Research
Upstream processing, product purification, and product quality
Projects within Research Stream 1 focus on advancing bioprocessing research by deepening our fundamental understanding of the factors that limit process efficiency. The goal is to optimise bioprocess development through a combination of small-scale bioprocesses and innovative process models, all integrated within a cutting-edge bioprocessing platform.
A key innovation of this stream will be the development of advanced bioprocess models, alongside the novel application of commercially available digital technologies to enhance process optimization. These advancements will also inform and seamlessly integrate with the digital tools developed in Research Stream 2, guiding the development of next generation bioprocesses.

Research Stream 1 Projects


Upstream processing media development
Chief Investigators
Professor Greg Martin (Lead), Professor Sally Gras
Research Fellow
Dr Bhagya Yatipanthalawa
PhD Student
Recruiting
This project studies mammalian cell culture production systems for recombinant protein production. Relying on advanced mathematical models including mechanistic, data driven and hybrid approaches to describe recombinant cell cultures and to examine the effect of culture conditions on cell growth, protein productivity and quality. This will establish methodologies to link experimental data, process models and growth and productivity for application by industry for process optimisation.
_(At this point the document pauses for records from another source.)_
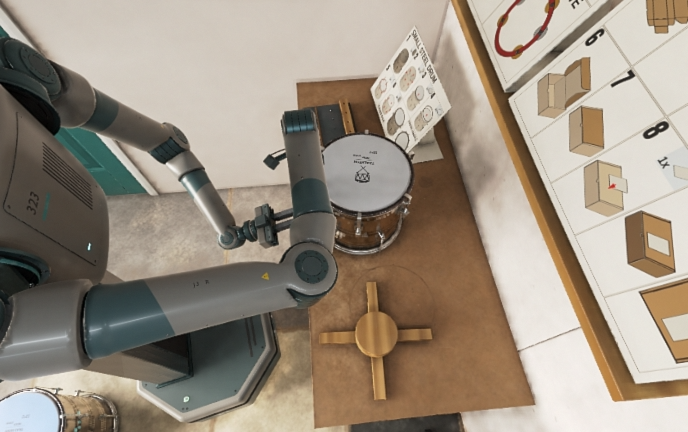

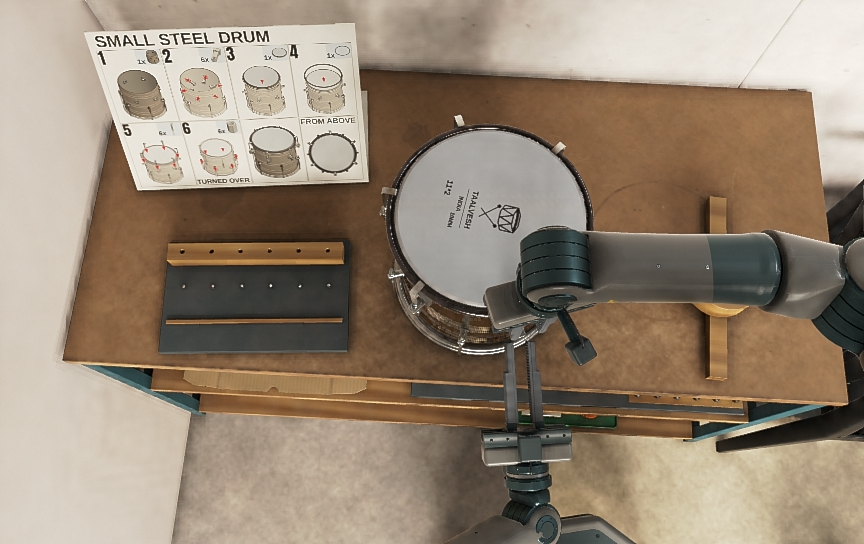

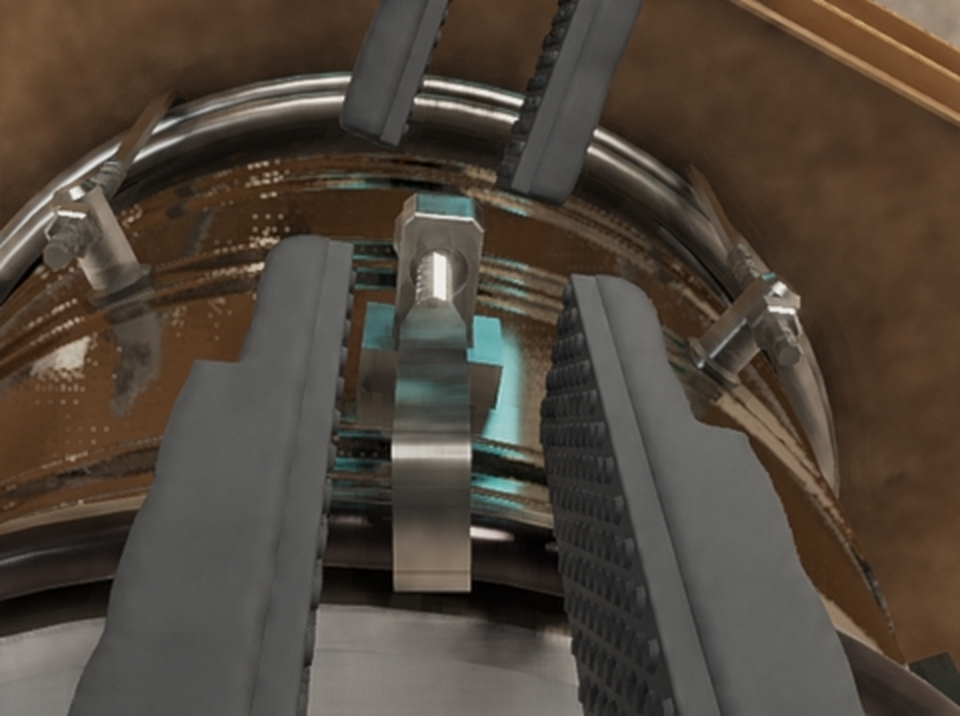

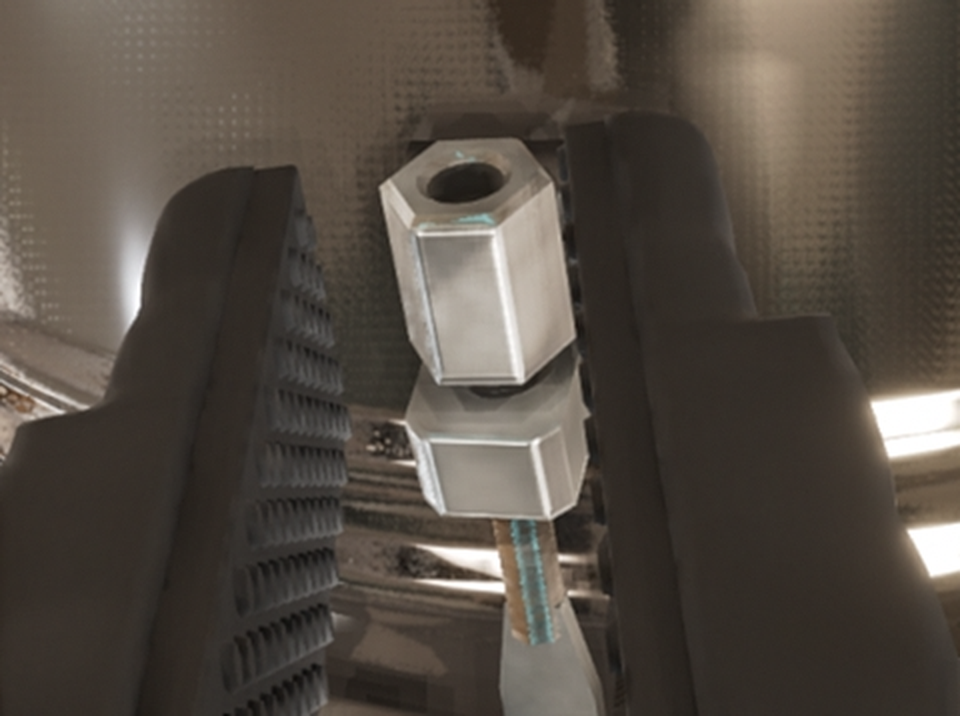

Upstream processing: Intensification, real time analytics and scaling
Chief Investigators
Professor Sally Gras (Lead), Professor Greg Martin, Professor Bogdan Gabrys
Research Fellow
Dr Mariia Timofeeva
Research Assistants
Dr Kenneth Ng, Timothy Hermanto
PhD Students
Nyssa Nair, Brendan Yu, Kaleb Ferede
New methods to optimise the productivity of recombinant protein production will be assessed in this project through the examination of fed-batch processes. Understanding the impact of process parameters on cell culture kinetics will contribute to the development of new mathematical models to describe cell growth as a function of time and across scales. Real-time analytics and predictive modelling will improve process control and cell growth to achieve real-time platform control.


Mechanistic model development for downstream processing
Chief Investigators
Professor Sandra Kentish (Lead),
Dr Ling Luo, Professor Sally Gras
PhD Student
Michele Discepola
Process performance and key unit operations within the downstream processing of monoclonal antibodies are the focus of this project. Improved process optimisation and control will be achieved through Process Analytical Technologies (PAT) for real time data collection combined with mechanistic models.


Membrane adsorbers as replacements for resin chromatography
Chief Investigator
Professor Sandra Kentish (Lead)
Research Fellow
Recruiting
PhD Student
Kauthar Maalim
This project explores the reduction of processing times and the net cost of operations through the use of membrane adsorbers and particulate filtration devices to replace process steps that currently use packed bed systems. The research seeks to develop new mechanistic, data driven and hybrid approaches to model and optimise purification processes.


Product Quality
Chief Investigators
Dr Celine Valery (Lead), Professor Sally Gras, Professor Sandra Kentish
PhD Students
Nimish Pradhan, Vinodya Karunadhika
Gaining a better understanding and control of the factors leading to high quality room temperature stable drug products is the focus of this project. Using experimental screens and data, mathematical and digital models and predictions of process conditions and formulations, the findings will impact on methods for recombinant protein purification, long term protein stability following production and storage, and provide new formulation and screening capabilities.